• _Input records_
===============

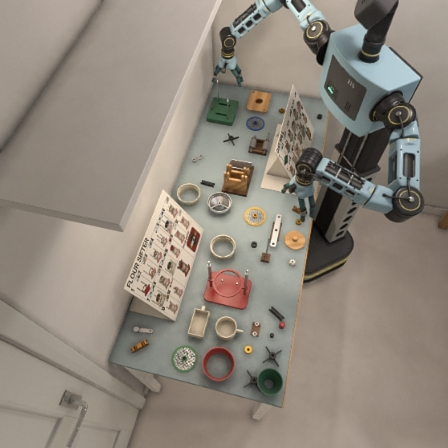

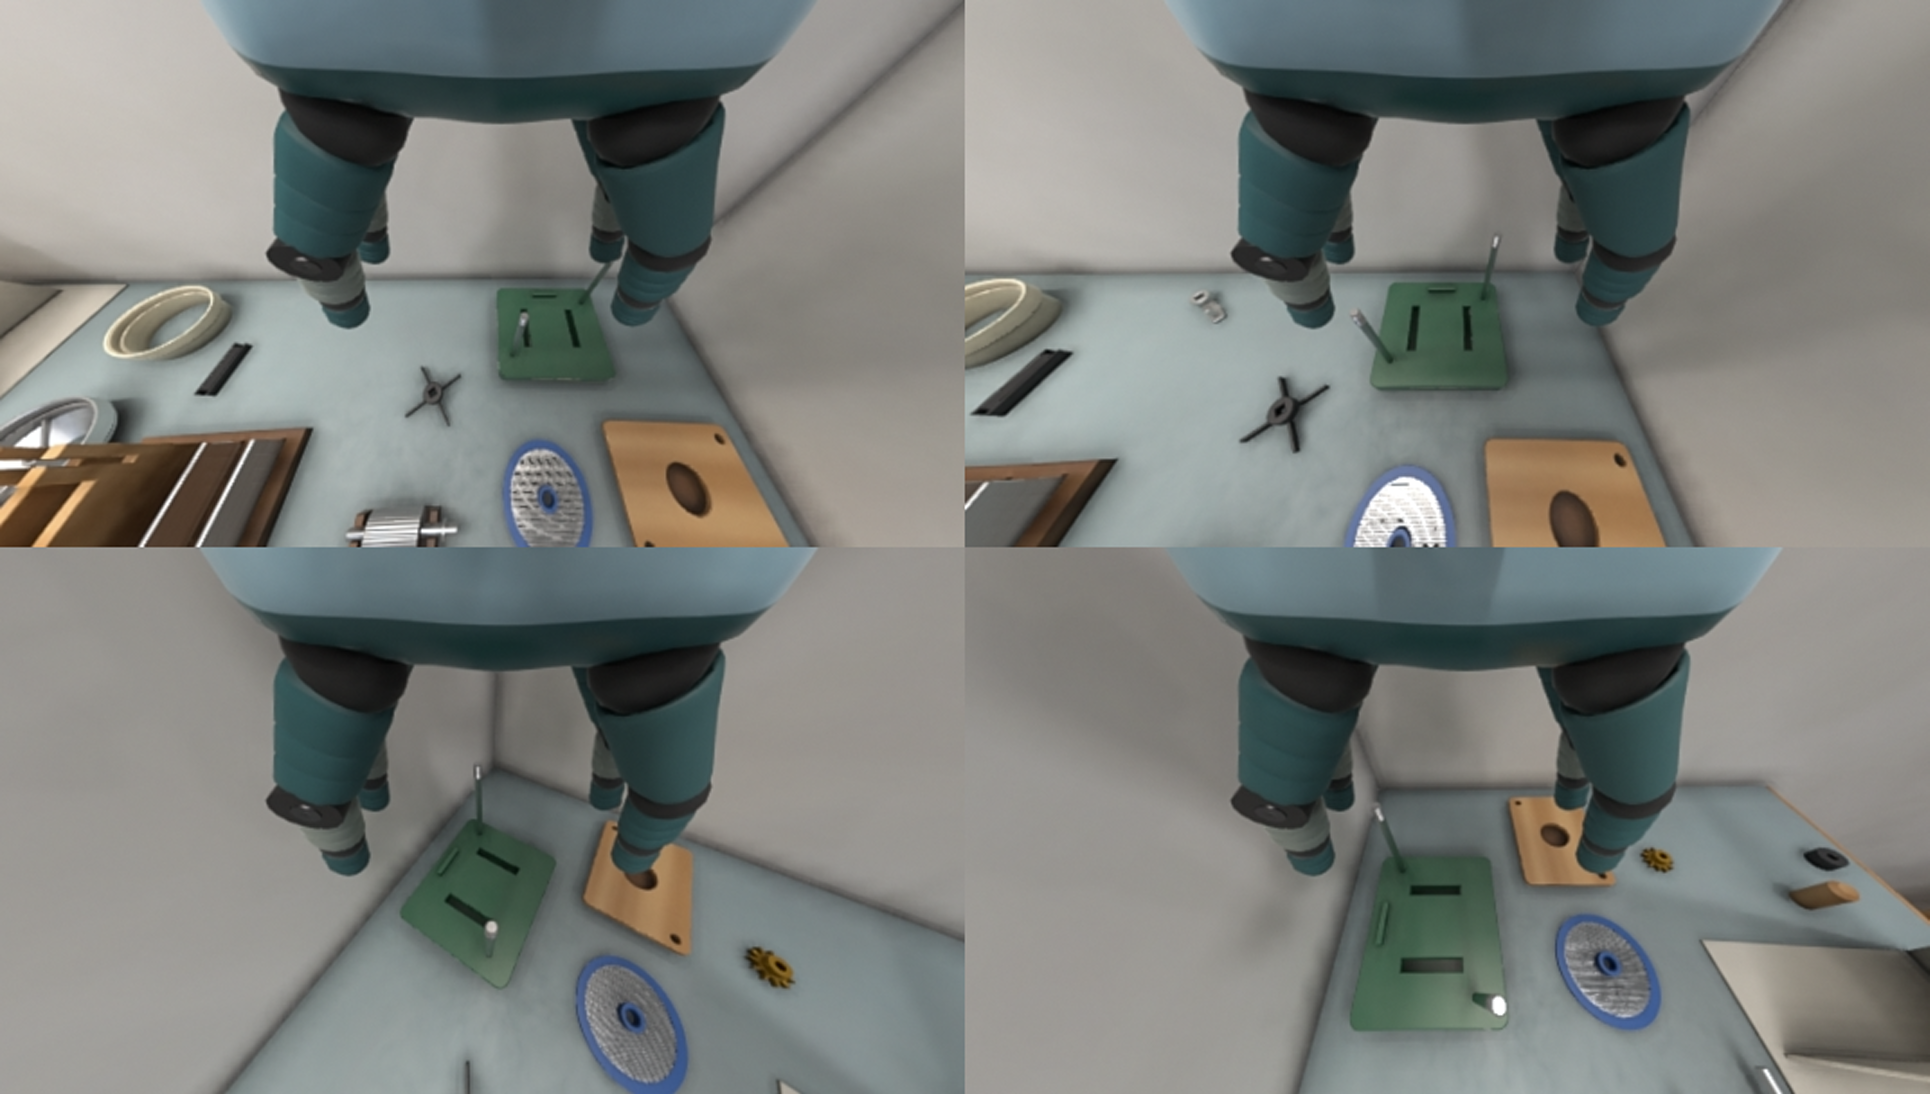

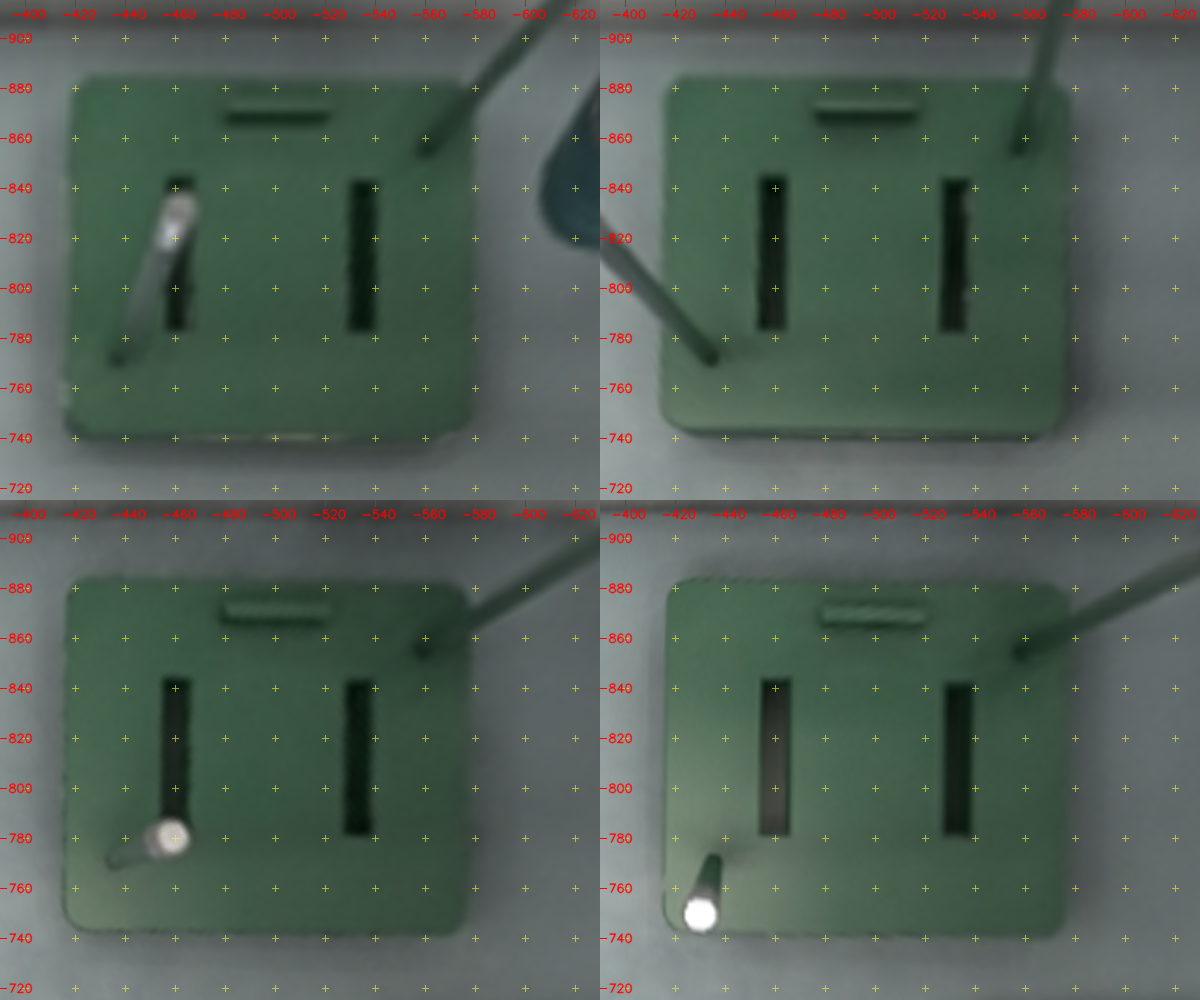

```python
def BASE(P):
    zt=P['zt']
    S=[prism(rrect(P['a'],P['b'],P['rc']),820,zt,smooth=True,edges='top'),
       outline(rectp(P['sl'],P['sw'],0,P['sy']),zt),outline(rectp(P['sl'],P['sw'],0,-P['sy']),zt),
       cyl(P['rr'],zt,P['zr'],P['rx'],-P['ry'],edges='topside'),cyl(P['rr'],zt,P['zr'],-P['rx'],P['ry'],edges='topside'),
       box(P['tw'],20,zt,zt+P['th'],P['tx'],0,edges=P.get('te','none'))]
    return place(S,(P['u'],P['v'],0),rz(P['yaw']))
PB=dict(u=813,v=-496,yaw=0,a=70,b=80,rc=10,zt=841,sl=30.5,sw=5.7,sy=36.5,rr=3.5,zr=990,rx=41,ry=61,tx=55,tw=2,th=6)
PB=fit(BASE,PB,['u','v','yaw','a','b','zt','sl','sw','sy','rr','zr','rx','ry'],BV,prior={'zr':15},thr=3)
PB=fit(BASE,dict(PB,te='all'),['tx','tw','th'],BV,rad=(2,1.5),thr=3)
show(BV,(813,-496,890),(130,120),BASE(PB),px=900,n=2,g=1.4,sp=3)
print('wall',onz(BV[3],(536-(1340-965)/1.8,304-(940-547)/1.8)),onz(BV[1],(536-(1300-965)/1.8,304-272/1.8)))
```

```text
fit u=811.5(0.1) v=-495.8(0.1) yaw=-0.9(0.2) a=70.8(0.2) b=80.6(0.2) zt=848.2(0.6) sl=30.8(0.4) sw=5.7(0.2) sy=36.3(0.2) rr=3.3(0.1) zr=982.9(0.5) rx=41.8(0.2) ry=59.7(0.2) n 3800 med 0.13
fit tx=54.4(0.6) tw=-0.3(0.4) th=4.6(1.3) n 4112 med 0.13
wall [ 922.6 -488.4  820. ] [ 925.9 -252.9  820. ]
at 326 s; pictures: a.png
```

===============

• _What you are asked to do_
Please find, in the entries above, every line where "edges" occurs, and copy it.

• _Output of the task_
    S=[prism(rrect(P['a'],P['b'],P['rc']),820,zt,smooth=True,edges='top'),
       cyl(P['rr'],zt,P['zr'],P['rx'],-P['ry'],edges='topside'),cyl(P['rr'],zt,P['zr'],-P['rx'],P['ry'],edges='topside'),
       box(P['tw'],20,zt,zt+P['th'],P['tx'],0,edges=P.get('te','none'))]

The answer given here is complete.